The ability to respond to changing demand is crucial. For instance, fashion trends can change overnight and when that happens, it could dramatically reduce the demand for and value of that item resulting in obsolete inventory. Likewise, if a new fashion trend kicks off and there is not enough inventory available to satisfy demand the result is loss of sales. The implication is that supply needs to be flexible enough to ramp up or down to meet fluctuating demand, including allowing shipments to be diverted or expedited at short notice.
The logistics industry continues to mature and respond to these changes. Increasing sophistication in 3PL, 4PL and e-freight marketplaces play an important role in helping to organise and streamline interaction between point-of-sale and freight providers. Cloud-based integrated logistics and warehouse management systems are becoming easier to use, implement and integrate.
Real-time visibility is critical
To compete, smaller players must be able to match the system capability of larger organisations by deploying modern systems that offer real-time visibility of stock and order status, robust and secure ordering and payment options, all partnered with reliable and cost competitive delivery options.
Speed is of the essence. The same truck or courier may well deliver competitors’ products, so competitive advantage comes down to who can get the right product on the first delivery. Effectively, both data accuracy and availability has become a fundamental success factor and differentiator between competitors.

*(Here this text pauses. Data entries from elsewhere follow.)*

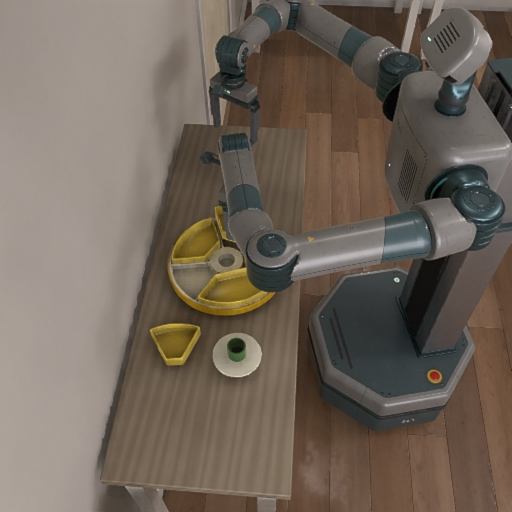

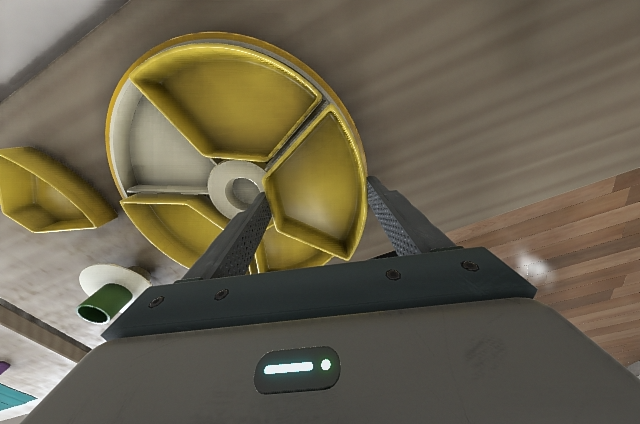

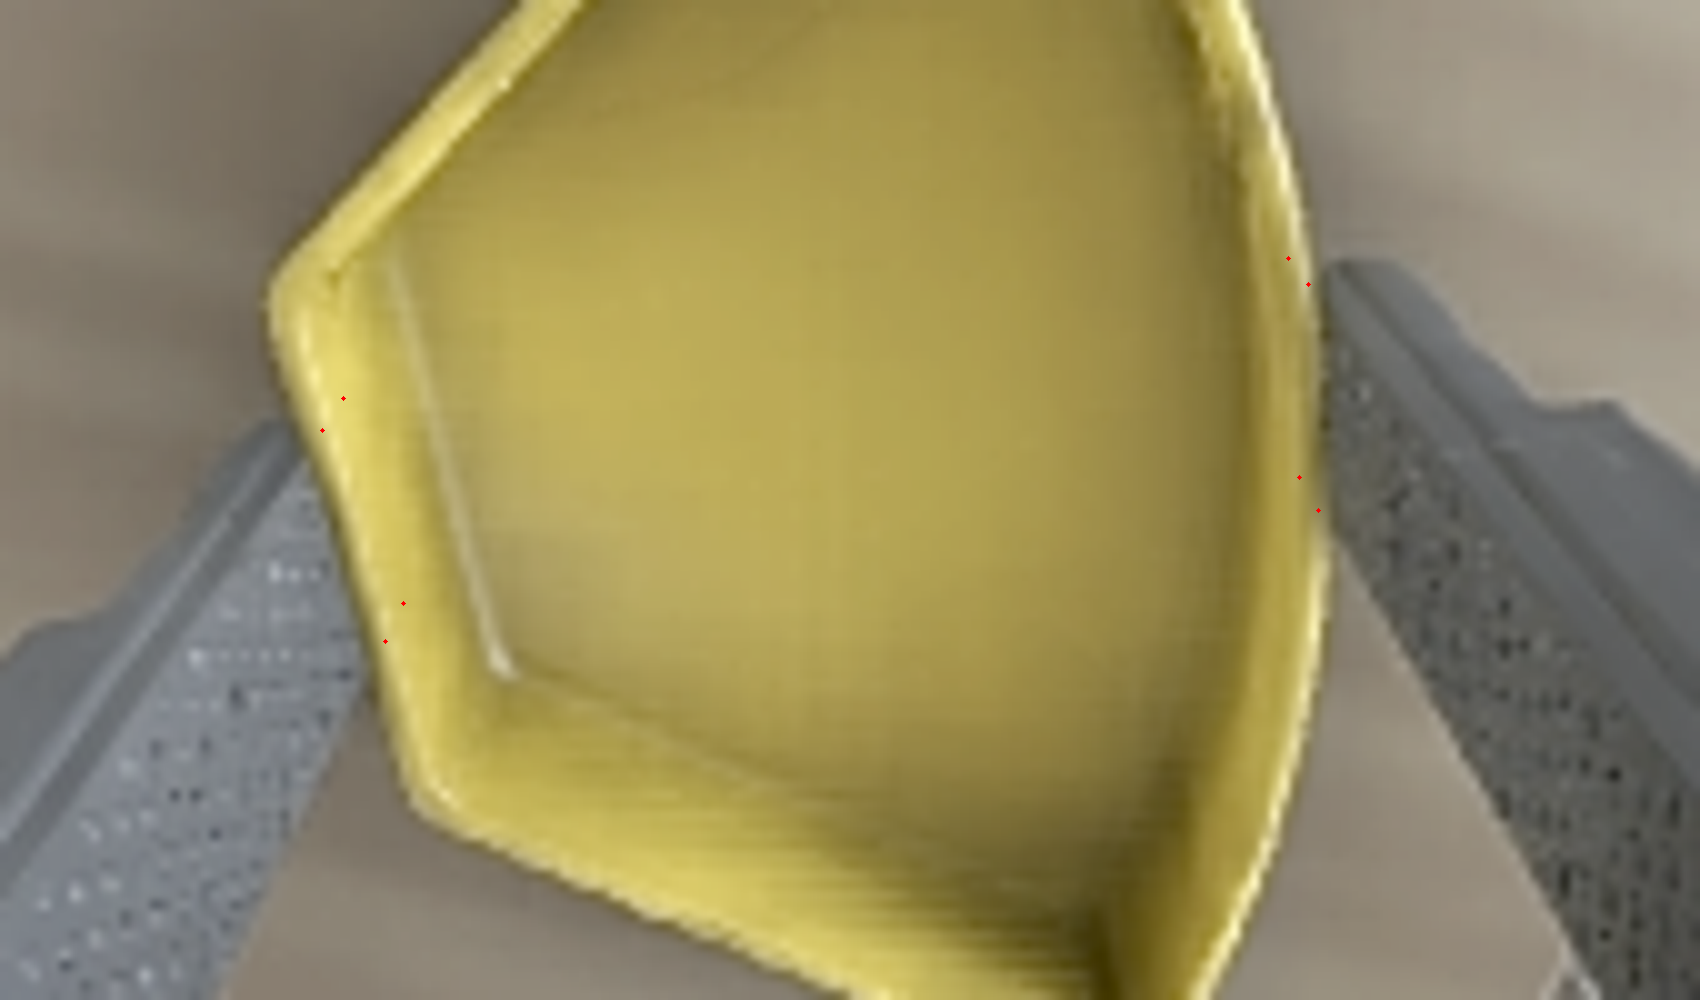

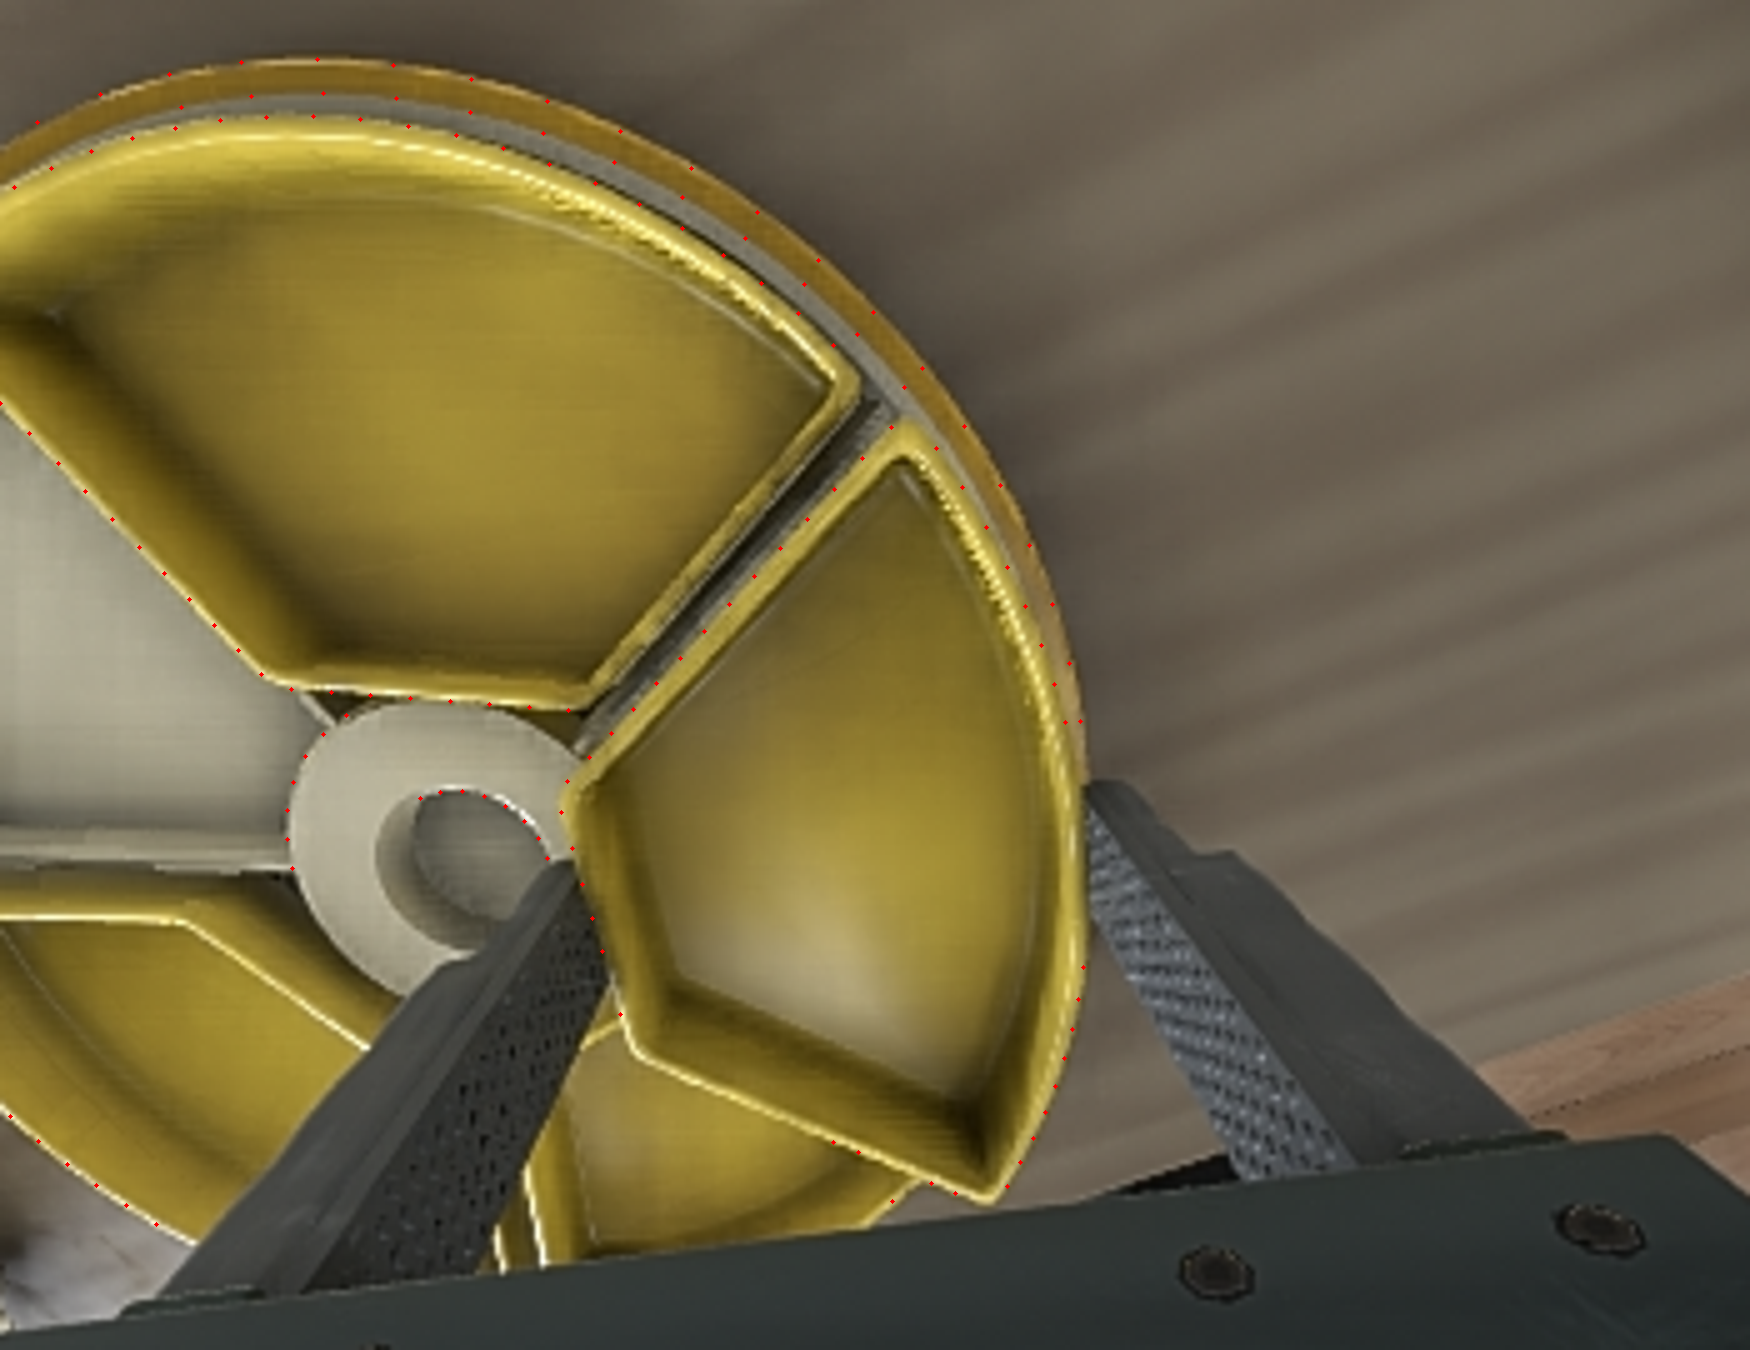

Real-time visibility of your own data, as well as the data of suppliers and supply chain partners can be either hugely beneficial, or a major disadvantage without it.
Cloud computing changing the game
The ability for companies to effectively run a very efficient supply chain to manage all of these ecosystems really relies on their ability to interconnect immediately and have complete visibility of the entire business in real-time, which you can only do with technology via the internet. That means operating your entire supply chain from one system on the internet – giving you deep, and up to the minute visibility of every interaction, transaction and relationship occurring in your business in every market, anywhere in the world.
From small regional or niche retailers to multi-million dollar global giants, cloud technology is revolutionising how the industry engages with trading partners, monitors performance and identifies opportunities for improvement. It plays a crucial role in helping Australian retailers achieve supply chain success.
As supply chains continue to be challenged by changing disruptive forces, there is little doubt that by investing in the latest cloud-based technologies, retailers will be in a far better position to compete and survive.